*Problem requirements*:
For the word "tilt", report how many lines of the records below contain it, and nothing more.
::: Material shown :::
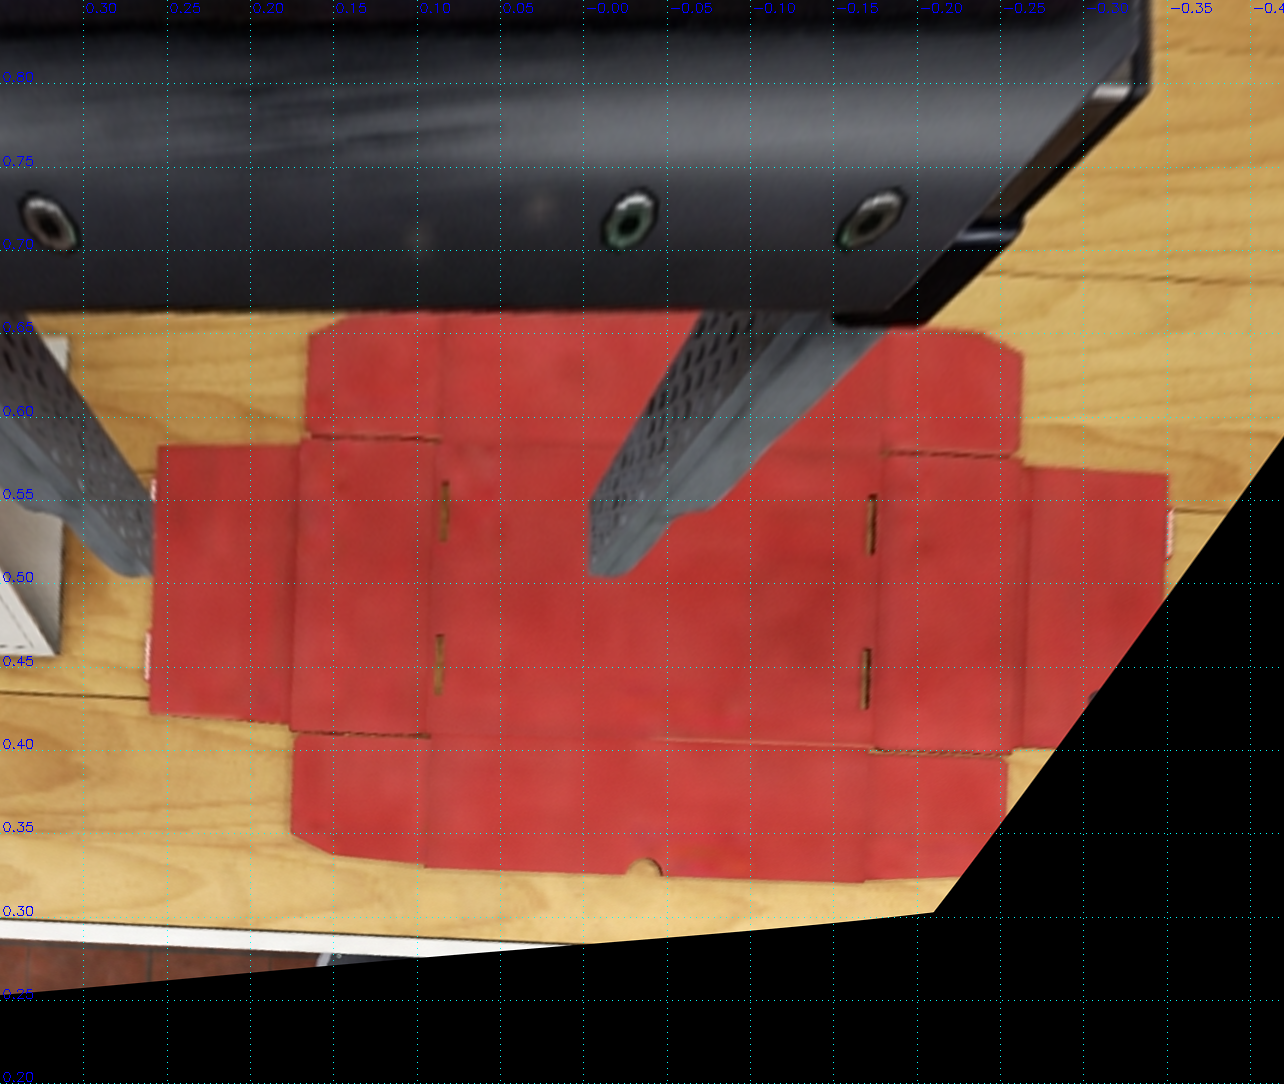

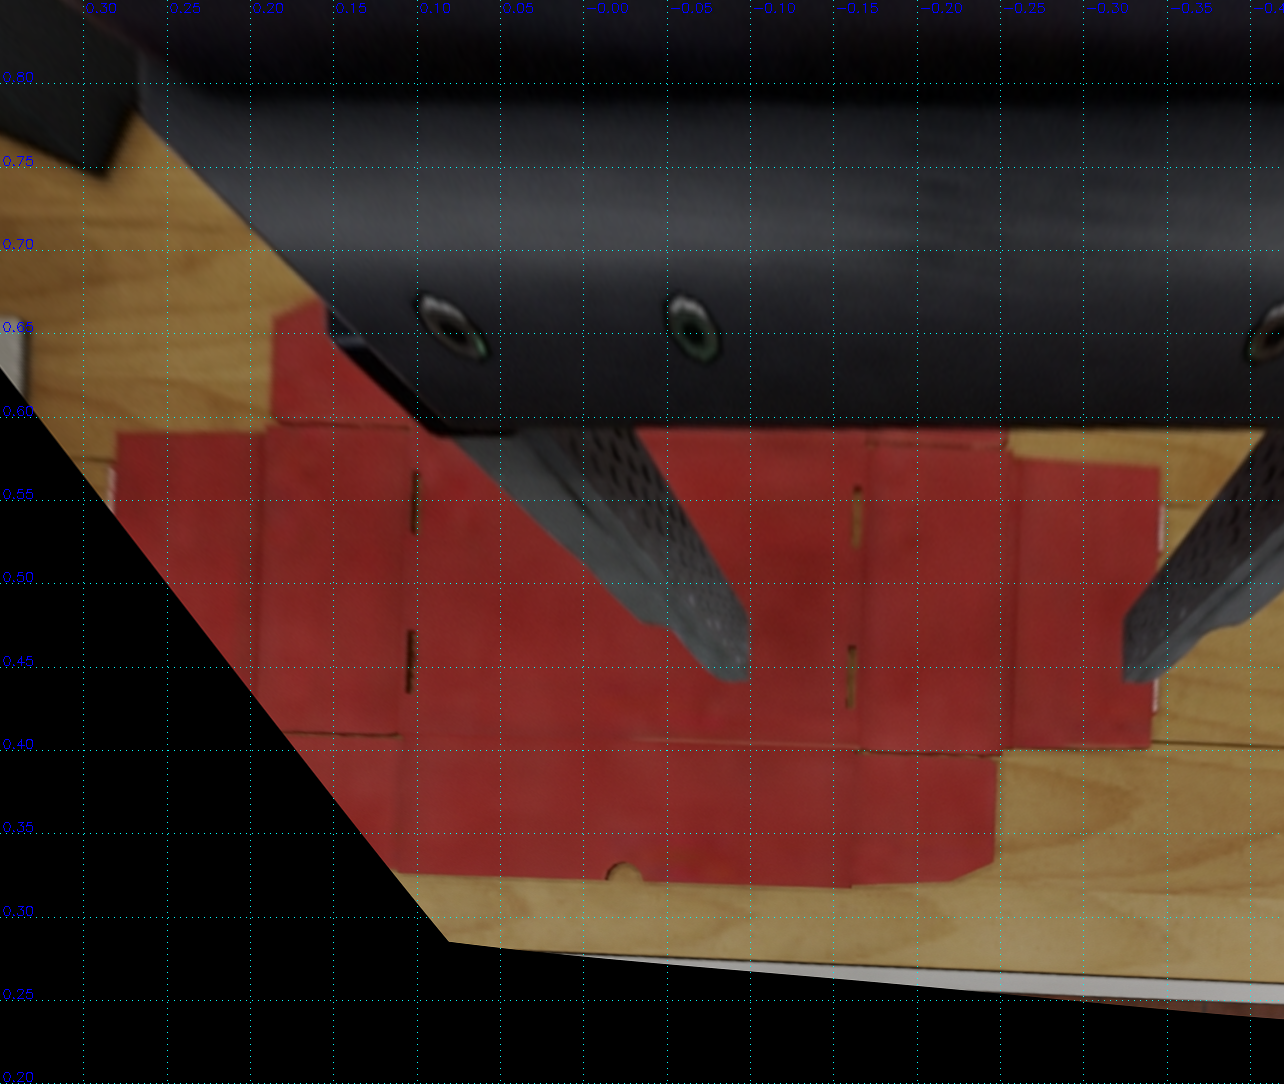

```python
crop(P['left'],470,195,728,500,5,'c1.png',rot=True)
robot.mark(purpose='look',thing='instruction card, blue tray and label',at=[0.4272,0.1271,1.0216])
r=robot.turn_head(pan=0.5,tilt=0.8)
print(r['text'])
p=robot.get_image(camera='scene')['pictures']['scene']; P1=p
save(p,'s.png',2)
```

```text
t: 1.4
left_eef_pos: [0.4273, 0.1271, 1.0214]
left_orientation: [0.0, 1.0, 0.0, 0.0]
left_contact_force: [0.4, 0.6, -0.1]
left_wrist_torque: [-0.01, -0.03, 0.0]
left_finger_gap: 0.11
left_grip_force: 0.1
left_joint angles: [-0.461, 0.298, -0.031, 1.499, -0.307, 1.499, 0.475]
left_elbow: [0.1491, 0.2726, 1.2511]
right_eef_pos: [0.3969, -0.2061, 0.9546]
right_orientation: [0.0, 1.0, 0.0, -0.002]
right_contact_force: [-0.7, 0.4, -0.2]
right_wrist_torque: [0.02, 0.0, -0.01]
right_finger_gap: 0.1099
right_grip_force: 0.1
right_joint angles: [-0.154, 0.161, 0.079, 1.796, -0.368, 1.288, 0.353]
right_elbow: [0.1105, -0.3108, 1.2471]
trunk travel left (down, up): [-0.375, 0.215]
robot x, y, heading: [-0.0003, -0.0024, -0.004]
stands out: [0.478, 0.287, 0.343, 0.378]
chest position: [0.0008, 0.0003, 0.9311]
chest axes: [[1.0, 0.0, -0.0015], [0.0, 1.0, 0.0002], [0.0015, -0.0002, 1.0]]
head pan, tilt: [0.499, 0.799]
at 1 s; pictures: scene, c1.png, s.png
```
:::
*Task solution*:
2